Absa economists have predicted a long-term economic recovery road for Botswana following technical recession due to the effects of the COVID-19 pandemic.
Briefing journalists at a two-day Data Journalism course organized by the bank in conjunction with Rhodes University recently, Mr. Jeff Gable, Absa Group chief economist said Botswana’s economy had been affected by the slump in commodity prices, especially diamonds, an illustration that the country had not yet achieved economic diversification.
The latest information from Statistics Botswana showed that the country’s economy declined by 24 percent during the second quarter of this year, mainly due to diamond trading that went down by 67 percent.
Mr Gable said while COVID-19 fatalities were low, the pandemic can had a major impact on African economies, including Botswana.
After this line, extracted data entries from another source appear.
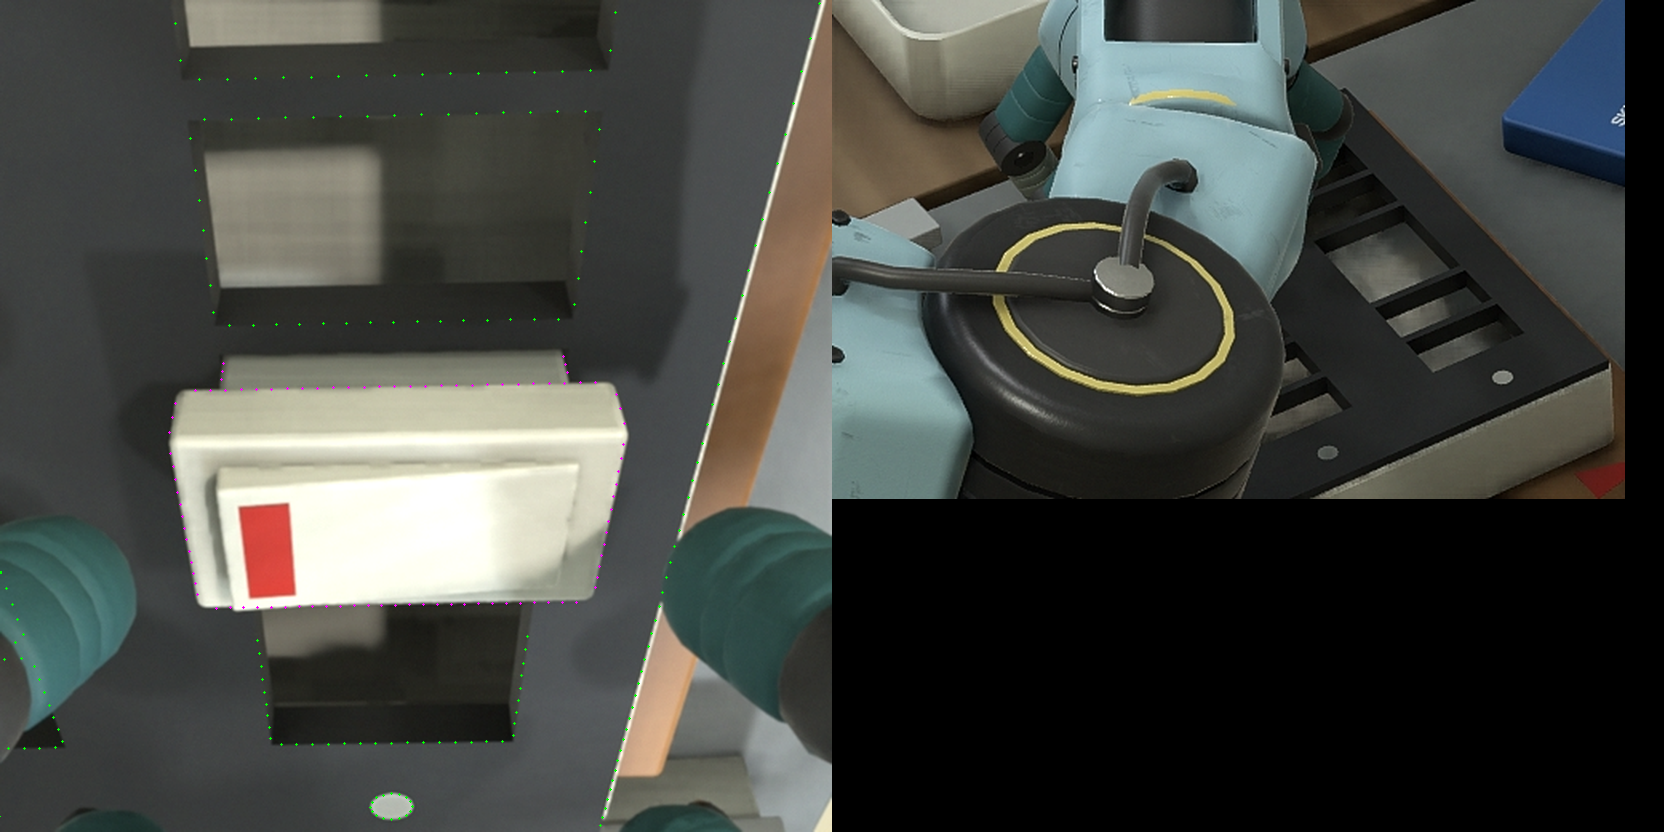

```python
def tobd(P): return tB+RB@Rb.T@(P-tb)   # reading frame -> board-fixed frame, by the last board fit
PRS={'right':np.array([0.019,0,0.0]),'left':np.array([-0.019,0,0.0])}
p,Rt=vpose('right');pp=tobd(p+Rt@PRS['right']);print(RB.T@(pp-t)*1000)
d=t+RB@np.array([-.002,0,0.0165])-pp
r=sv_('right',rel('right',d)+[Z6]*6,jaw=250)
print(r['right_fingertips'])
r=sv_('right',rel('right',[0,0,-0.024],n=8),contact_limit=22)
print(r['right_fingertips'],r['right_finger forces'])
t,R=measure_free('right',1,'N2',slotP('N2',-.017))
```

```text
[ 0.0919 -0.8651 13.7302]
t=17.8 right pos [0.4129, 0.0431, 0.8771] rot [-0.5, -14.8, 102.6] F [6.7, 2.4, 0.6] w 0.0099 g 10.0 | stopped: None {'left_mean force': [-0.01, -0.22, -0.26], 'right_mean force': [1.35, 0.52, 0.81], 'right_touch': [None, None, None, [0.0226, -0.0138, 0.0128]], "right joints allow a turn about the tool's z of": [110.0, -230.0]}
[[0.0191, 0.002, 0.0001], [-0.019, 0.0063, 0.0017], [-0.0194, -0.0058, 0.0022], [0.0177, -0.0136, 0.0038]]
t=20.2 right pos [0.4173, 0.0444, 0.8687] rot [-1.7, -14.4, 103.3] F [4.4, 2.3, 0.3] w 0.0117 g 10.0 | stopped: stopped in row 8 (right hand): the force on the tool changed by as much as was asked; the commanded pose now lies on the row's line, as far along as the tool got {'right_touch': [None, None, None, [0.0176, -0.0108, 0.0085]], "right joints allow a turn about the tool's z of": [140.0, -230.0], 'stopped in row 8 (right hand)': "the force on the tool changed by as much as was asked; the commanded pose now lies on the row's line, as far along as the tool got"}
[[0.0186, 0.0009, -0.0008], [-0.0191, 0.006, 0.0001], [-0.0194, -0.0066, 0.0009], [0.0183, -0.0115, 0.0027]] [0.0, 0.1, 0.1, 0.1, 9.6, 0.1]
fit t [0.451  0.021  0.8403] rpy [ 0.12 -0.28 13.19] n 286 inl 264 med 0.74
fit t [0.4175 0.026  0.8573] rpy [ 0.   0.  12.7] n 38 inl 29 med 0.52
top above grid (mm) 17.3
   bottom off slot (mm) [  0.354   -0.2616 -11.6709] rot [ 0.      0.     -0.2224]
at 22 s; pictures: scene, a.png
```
Again, he indicated that African countries did not have fiscal space to introduce stimulus packages hence cannot have long periods of lockdowns as experienced in developed countries. He said Botswana’s economic recovery depended on a global economy that needed to grow again and that might take a long time.
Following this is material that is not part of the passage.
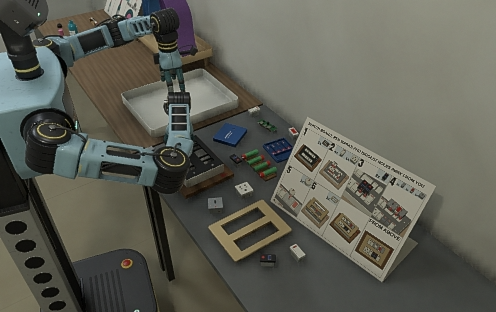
On one hand, the African Development Bank (AfDB) cut the continental growth by 7.2 percentage points which Mr Gable said was conservative as they forecast a decline of 10 per cent. Other than the diamond sector, he said tourism had come to a grinding halt and global tourists were not likely to arrive and therefore there had to be a way to attract regional tourists during the festive season.
Mr Gable said tourism was not just an important foreign exchange earner for many economies, but also provided significant employment.
“It is not about the borders or airspace to be opened but also the willingness of tourists to travel long distances for a holiday,” he said.
He also indicated that remittances played a meaningful role in the continent because they were larger than Foreign Direct Investment (FDI).
He added that remittances into Africa from Africans living within the continent were also significant.
“Countries such as Morocco and Egypt get more than US$10 billion from remittances every year. Seven countries amongst them Zimbabwe where remittances are responsible for more than 10 per cent of their GDP, are likely to feel the blow,” he said. He further said COVID-19 risked eliminating many of the recent gains in poverty alleviation.
“As for Botswana, although its GDP is bigger and hence remittances play a little role, domestically the country can also feel the COVID-19 effects when Batswana living in cities do not have money to send to their rural folks,” he said.
Again, he said COVID-19 had also brought challenges to sovereign debt, adding since 2015, the number of countries in debt distress or high risk had jumped to 20.
For his part, Absa Group Africa strategist, corporate and investment banking, Mr. Ridle Markus, said Botswana faced significant challenges and uncertainties.
Mr Markus said Botswana had failed to fully diversify its economy hence when luxury commodities went down, the local economy was bound to be affected as it happened during the 2008 economic meltdown.
“The economy has been impacted by climate change, drought circles are now closer and they cause damage,” he said.
He said agriculture was the only sector that did well during the first half of this year but it also came from a precisely low base following a contraction in 2019.